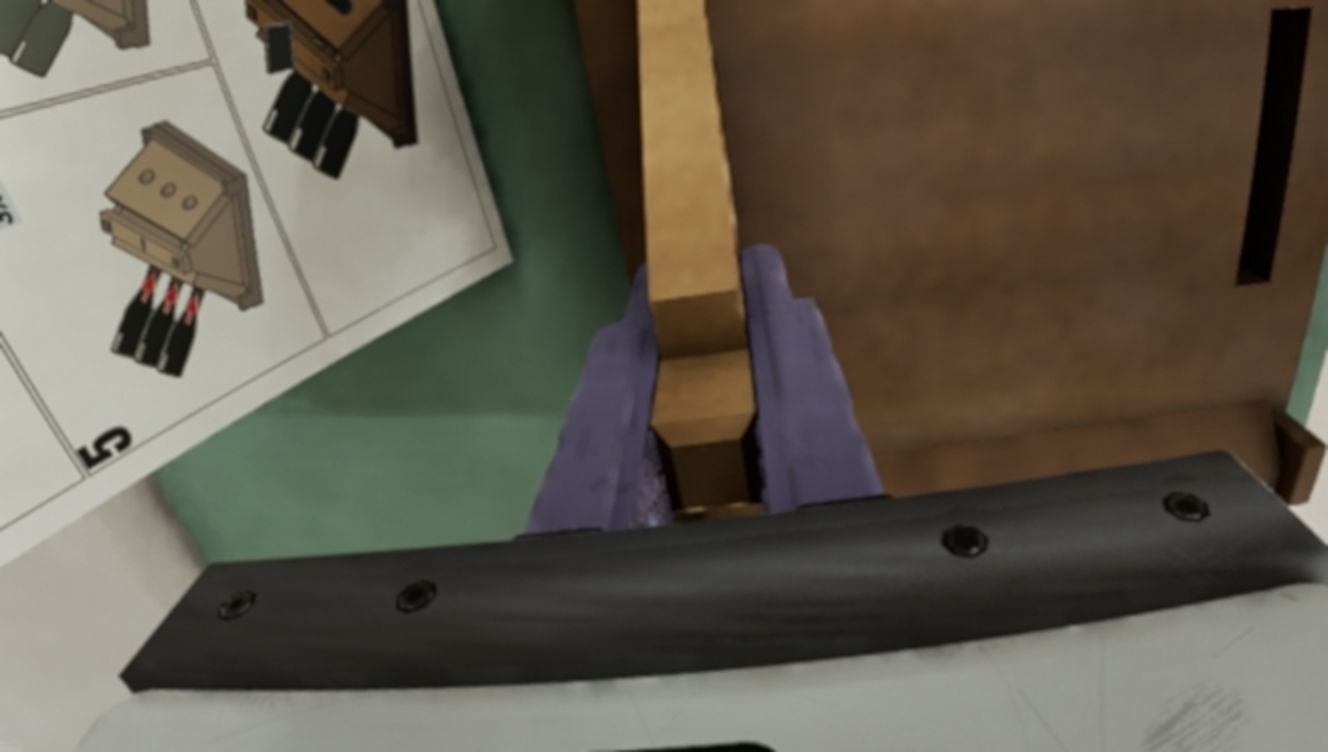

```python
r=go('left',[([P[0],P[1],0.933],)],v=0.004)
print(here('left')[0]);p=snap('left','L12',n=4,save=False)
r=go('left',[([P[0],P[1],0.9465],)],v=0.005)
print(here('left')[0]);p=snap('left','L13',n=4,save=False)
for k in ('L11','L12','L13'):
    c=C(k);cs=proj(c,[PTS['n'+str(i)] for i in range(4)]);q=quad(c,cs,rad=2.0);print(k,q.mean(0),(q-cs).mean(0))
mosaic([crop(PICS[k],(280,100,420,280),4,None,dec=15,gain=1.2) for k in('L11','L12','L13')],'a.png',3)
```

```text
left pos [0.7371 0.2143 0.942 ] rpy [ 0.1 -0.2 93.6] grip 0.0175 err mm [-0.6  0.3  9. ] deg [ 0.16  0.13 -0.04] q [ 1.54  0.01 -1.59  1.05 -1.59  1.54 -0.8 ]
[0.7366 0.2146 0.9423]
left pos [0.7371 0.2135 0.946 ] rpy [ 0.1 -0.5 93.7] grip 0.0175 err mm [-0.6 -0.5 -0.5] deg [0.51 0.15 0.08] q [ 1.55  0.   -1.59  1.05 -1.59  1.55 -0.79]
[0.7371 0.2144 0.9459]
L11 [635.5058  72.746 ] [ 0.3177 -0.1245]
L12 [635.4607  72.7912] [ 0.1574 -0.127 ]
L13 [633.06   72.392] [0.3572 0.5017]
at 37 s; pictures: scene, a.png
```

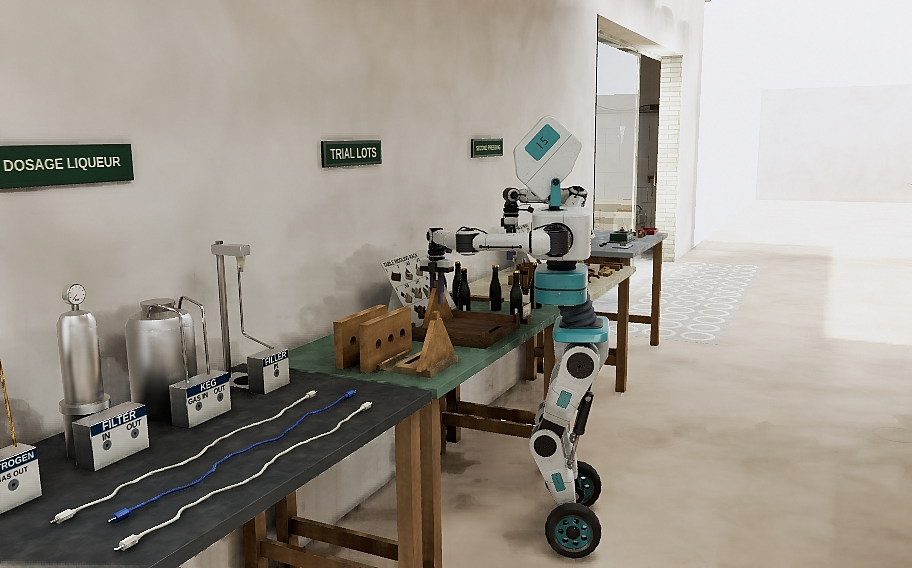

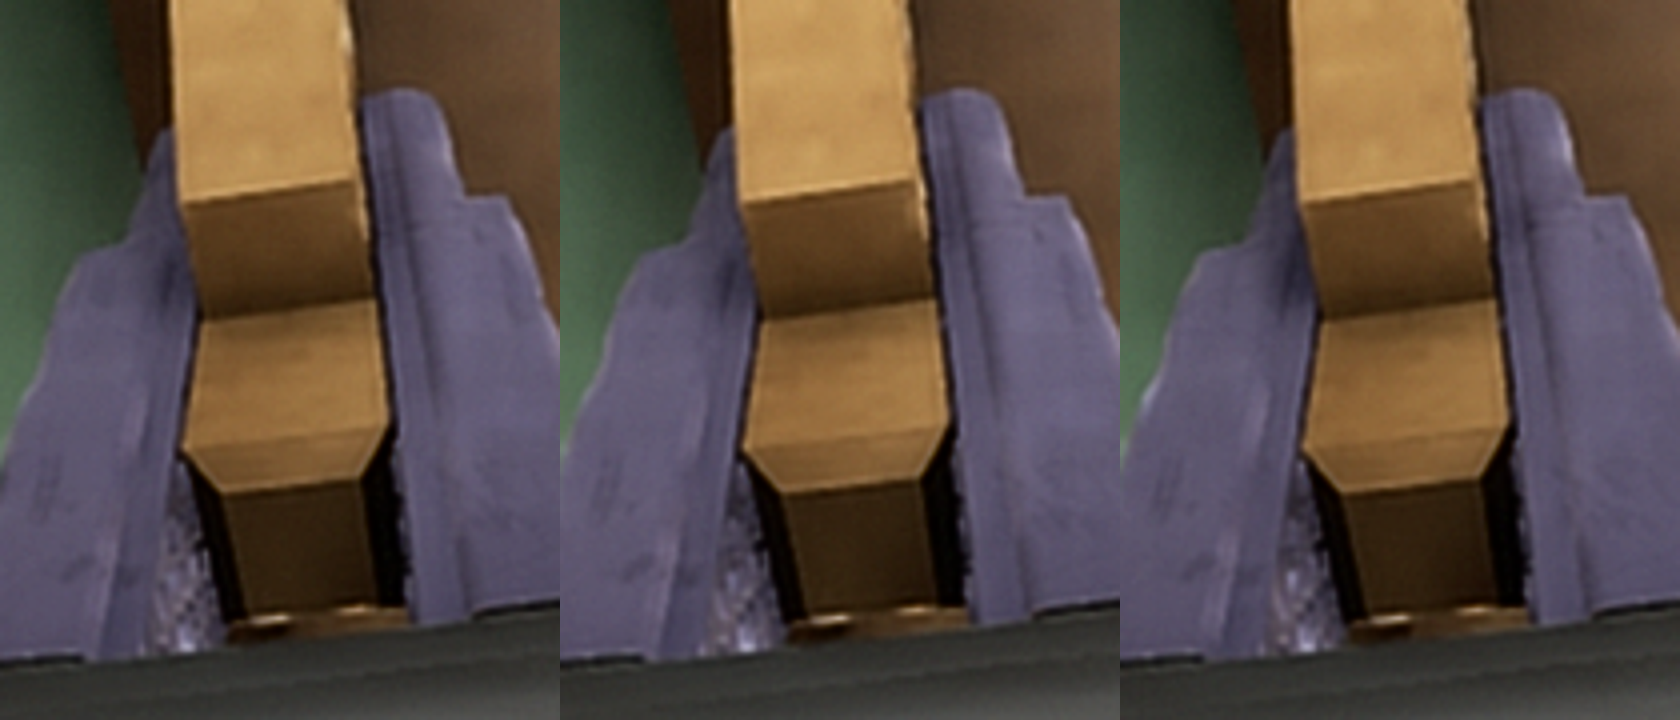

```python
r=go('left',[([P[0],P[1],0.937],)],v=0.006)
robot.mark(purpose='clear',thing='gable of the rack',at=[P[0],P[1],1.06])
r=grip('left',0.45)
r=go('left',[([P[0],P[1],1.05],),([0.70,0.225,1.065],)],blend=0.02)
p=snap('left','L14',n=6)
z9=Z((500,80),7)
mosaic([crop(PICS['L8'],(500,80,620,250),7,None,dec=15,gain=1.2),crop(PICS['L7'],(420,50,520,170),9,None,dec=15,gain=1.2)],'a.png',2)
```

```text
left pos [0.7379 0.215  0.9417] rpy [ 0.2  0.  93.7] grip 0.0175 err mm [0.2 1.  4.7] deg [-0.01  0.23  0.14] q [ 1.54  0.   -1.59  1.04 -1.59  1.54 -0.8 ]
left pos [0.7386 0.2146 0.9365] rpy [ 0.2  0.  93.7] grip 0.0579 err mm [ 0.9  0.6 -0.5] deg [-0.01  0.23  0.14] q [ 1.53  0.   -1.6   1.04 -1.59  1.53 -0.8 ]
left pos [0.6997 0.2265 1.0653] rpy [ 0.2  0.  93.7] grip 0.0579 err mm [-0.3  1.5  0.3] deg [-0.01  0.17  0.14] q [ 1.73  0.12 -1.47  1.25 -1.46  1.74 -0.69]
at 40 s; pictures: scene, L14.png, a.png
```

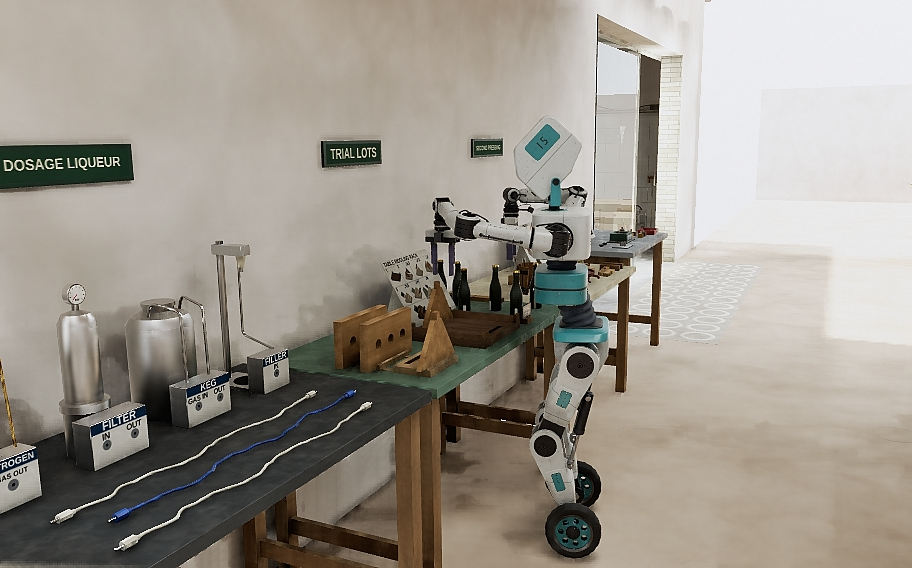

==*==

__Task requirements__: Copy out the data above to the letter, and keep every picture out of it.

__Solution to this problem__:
```python
r=go('left',[([P[0],P[1],0.933],)],v=0.004)
print(here('left')[0]);p=snap('left','L12',n=4,save=False)
r=go('left',[([P[0],P[1],0.9465],)],v=0.005)
print(here('left')[0]);p=snap('left','L13',n=4,save=False)
for k in ('L11','L12','L13'):
    c=C(k);cs=proj(c,[PTS['n'+str(i)] for i in range(4)]);q=quad(c,cs,rad=2.0);print(k,q.mean(0),(q-cs).mean(0))
mosaic([crop(PICS[k],(280,100,420,280),4,None,dec=15,gain=1.2) for k in('L11','L12','L13')],'a.png',3)
```

```text
left pos [0.7371 0.2143 0.942 ] rpy [ 0.1 -0.2 93.6] grip 0.0175 err mm [-0.6  0.3  9. ] deg [ 0.16  0.13 -0.04] q [ 1.54  0.01 -1.59  1.05 -1.59  1.54 -0.8 ]
[0.7366 0.2146 0.9423]
left pos [0.7371 0.2135 0.946 ] rpy [ 0.1 -0.5 93.7] grip 0.0175 err mm [-0.6 -0.5 -0.5] deg [0.51 0.15 0.08] q [ 1.55  0.   -1.59  1.05 -1.59  1.55 -0.79]
[0.7371 0.2144 0.9459]
L11 [635.5058  72.746 ] [ 0.3177 -0.1245]
L12 [635.4607  72.7912] [ 0.1574 -0.127 ]
L13 [633.06   72.392] [0.3572 0.5017]
at 37 s; pictures: scene, a.png
```



```python
r=go('left',[([P[0],P[1],0.937],)],v=0.006)
robot.mark(purpose='clear',thing='gable of the rack',at=[P[0],P[1],1.06])
r=grip('left',0.45)
r=go('left',[([P[0],P[1],1.05],),([0.70,0.225,1.065],)],blend=0.02)
p=snap('left','L14',n=6)
z9=Z((500,80),7)
mosaic([crop(PICS['L8'],(500,80,620,250),7,None,dec=15,gain=1.2),crop(PICS['L7'],(420,50,520,170),9,None,dec=15,gain=1.2)],'a.png',2)
```

```text
left pos [0.7379 0.215  0.9417] rpy [ 0.2  0.  93.7] grip 0.0175 err mm [0.2 1.  4.7] deg [-0.01  0.23  0.14] q [ 1.54  0.   -1.59  1.04 -1.59  1.54 -0.8 ]
left pos [0.7386 0.2146 0.9365] rpy [ 0.2  0.  93.7] grip 0.0579 err mm [ 0.9  0.6 -0.5] deg [-0.01  0.23  0.14] q [ 1.53  0.   -1.6   1.04 -1.59  1.53 -0.8 ]
left pos [0.6997 0.2265 1.0653] rpy [ 0.2  0.  93.7] grip 0.0579 err mm [-0.3  1.5  0.3] deg [-0.01  0.17  0.14] q [ 1.73  0.12 -1.47  1.25 -1.46  1.74 -0.69]
at 40 s; pictures: scene, L14.png, a.png
```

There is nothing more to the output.